Um vídeo divulgado na internet pelo ISWAP (Estado Islâmico da África Ocidental) mostra crianças-soldado executando dois homens identificados como militares do exército da Nigéria. As imagens foram originalmente publicadas pelo SITE Intelligence Group, que monitora a atividade jihadista no mundo, com informações posteriormente reproduzidas pela agência Associated Press (AP).
O vídeo, possivelmente gravado na região do Lago Chade, no nordeste da Nigéria, mostra um homem com uniforme militar que diz ser membro das forças especiais nigerianas. Ele é executado com dois tiros na cabeça por um garoto de aproximadamente 12 anos de idade. Depois, outro suposto militar, que alega ter sido capturado em abril de 2021, é morto por um homem mascarado.
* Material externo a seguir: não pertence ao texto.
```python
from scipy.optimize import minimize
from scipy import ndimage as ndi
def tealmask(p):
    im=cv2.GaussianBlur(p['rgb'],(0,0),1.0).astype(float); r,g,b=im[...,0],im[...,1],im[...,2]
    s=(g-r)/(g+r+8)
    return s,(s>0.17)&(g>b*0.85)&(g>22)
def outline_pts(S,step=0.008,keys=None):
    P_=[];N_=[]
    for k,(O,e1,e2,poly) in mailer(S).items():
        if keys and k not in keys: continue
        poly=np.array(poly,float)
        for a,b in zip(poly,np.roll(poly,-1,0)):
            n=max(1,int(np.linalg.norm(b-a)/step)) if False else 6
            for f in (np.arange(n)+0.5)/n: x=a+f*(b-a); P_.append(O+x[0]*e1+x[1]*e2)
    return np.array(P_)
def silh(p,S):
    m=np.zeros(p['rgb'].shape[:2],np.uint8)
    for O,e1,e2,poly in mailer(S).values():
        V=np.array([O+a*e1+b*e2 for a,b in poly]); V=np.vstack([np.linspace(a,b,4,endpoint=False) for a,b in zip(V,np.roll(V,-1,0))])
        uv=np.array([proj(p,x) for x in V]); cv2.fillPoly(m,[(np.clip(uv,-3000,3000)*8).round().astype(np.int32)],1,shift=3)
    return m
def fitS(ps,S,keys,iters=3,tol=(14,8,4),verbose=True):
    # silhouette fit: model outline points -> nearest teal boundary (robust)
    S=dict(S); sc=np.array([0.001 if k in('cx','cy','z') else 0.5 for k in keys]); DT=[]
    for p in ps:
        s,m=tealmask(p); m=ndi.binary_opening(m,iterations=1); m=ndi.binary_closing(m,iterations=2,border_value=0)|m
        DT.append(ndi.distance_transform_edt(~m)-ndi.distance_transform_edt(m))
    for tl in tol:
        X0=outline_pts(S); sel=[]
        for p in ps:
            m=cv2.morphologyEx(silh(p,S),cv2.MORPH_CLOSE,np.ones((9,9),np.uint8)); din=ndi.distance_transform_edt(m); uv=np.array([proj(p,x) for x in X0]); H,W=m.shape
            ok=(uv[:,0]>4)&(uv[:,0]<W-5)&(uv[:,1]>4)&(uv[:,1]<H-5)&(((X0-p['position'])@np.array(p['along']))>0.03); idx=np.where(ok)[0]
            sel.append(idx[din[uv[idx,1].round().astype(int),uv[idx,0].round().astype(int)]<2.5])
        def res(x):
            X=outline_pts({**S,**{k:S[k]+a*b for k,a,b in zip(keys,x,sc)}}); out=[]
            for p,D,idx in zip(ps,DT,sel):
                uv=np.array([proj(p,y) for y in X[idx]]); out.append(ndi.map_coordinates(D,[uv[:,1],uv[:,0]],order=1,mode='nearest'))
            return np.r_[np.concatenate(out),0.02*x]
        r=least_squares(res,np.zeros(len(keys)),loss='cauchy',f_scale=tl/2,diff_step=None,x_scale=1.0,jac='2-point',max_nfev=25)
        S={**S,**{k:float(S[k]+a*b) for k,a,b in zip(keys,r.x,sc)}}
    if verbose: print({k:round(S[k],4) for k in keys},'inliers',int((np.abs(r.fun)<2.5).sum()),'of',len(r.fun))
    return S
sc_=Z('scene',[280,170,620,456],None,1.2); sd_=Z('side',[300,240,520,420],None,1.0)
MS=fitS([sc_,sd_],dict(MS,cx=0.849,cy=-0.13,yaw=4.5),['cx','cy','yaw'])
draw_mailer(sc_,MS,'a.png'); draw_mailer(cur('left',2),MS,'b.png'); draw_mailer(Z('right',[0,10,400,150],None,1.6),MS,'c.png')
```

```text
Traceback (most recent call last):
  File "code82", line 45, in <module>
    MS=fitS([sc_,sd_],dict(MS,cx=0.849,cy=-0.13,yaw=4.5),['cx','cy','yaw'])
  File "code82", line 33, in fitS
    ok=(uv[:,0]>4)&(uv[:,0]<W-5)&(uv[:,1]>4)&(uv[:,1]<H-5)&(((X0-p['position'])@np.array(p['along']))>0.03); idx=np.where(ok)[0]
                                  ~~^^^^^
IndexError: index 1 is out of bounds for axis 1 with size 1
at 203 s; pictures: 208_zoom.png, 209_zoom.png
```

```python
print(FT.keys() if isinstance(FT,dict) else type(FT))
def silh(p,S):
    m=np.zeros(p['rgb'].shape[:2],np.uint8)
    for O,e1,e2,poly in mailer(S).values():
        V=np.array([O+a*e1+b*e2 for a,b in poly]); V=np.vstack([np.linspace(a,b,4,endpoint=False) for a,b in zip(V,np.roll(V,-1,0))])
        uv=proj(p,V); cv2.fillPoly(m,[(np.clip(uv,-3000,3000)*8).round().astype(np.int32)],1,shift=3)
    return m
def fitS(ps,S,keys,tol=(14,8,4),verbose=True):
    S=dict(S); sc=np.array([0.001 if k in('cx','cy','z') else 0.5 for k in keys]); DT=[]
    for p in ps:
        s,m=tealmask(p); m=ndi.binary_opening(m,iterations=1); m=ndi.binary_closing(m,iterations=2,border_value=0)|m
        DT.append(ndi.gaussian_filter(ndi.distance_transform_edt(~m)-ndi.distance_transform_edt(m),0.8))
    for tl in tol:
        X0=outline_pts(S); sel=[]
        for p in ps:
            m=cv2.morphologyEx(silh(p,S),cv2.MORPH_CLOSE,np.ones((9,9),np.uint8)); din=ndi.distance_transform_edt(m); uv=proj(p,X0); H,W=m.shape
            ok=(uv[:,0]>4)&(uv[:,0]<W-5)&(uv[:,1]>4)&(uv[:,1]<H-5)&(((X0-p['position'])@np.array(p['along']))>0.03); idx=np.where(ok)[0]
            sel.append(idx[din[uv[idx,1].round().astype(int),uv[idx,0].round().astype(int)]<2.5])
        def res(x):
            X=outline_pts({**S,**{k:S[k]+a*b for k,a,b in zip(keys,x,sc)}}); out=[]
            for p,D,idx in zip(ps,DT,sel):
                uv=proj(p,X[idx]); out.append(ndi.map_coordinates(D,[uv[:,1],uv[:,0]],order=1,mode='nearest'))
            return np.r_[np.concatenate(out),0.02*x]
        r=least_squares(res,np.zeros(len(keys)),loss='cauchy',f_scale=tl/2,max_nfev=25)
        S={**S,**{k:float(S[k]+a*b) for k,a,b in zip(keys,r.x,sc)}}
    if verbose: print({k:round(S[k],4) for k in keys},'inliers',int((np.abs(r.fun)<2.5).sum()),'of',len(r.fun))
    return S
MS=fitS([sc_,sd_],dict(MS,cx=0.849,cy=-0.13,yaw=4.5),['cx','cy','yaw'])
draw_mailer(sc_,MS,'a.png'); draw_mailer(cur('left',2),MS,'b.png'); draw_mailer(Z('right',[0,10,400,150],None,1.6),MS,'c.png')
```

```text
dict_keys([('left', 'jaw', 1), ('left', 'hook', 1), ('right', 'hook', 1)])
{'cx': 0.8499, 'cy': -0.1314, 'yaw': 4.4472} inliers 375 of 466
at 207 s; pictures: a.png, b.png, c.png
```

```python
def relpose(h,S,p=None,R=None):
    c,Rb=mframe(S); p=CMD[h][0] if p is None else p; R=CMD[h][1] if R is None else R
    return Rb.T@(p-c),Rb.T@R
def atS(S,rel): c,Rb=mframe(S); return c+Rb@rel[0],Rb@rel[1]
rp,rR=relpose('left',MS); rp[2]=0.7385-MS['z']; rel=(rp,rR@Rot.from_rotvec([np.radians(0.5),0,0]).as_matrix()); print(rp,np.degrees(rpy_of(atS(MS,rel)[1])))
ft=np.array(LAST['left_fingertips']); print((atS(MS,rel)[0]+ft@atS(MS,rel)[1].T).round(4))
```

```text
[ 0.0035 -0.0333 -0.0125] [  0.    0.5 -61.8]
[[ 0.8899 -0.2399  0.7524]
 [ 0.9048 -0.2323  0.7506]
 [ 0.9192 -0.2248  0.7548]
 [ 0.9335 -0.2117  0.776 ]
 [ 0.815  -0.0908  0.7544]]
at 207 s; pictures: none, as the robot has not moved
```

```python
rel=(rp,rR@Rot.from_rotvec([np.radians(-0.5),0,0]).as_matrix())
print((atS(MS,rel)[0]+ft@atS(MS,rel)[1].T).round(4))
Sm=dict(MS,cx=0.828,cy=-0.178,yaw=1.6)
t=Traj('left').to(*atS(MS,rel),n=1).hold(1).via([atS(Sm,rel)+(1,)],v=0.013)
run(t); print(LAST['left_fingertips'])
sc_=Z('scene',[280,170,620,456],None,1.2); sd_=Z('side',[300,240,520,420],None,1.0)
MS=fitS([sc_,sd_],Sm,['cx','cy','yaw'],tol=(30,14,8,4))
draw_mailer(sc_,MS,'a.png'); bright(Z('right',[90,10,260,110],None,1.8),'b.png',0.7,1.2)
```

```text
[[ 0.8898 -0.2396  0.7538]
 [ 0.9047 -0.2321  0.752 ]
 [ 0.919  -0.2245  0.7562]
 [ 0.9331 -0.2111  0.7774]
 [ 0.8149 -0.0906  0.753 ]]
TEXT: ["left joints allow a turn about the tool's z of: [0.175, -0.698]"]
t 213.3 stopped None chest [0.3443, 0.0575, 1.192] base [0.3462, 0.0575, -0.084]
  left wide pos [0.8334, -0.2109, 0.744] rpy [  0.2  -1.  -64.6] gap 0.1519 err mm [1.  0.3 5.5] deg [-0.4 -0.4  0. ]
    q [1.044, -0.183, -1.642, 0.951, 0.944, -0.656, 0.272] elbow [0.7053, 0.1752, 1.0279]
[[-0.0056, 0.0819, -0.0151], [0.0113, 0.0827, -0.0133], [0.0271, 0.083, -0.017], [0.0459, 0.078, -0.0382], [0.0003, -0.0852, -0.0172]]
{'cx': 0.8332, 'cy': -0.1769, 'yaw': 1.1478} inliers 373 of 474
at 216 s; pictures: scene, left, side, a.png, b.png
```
Também há imagens de crianças-soldado treinando em campo aberto e estudando em salas de aula.
Segundo Rita Katz, diretora executiva do SITE Intelligence Group, o Estado Islâmico (EI), ao qual o ISWAP é vinculado, está “mais desesperado do que nunca para manter seu nome na discussão global, devido ao fato de que não tem mais um ‘califado’ físico fora de bases relativamente pequenas em diferentes países”. Ela faz referência ao fato de o grupo ter sido derrotado em seus dois principais domínios, Iraque e Síria, e atualmente apostar na África para ressurgir.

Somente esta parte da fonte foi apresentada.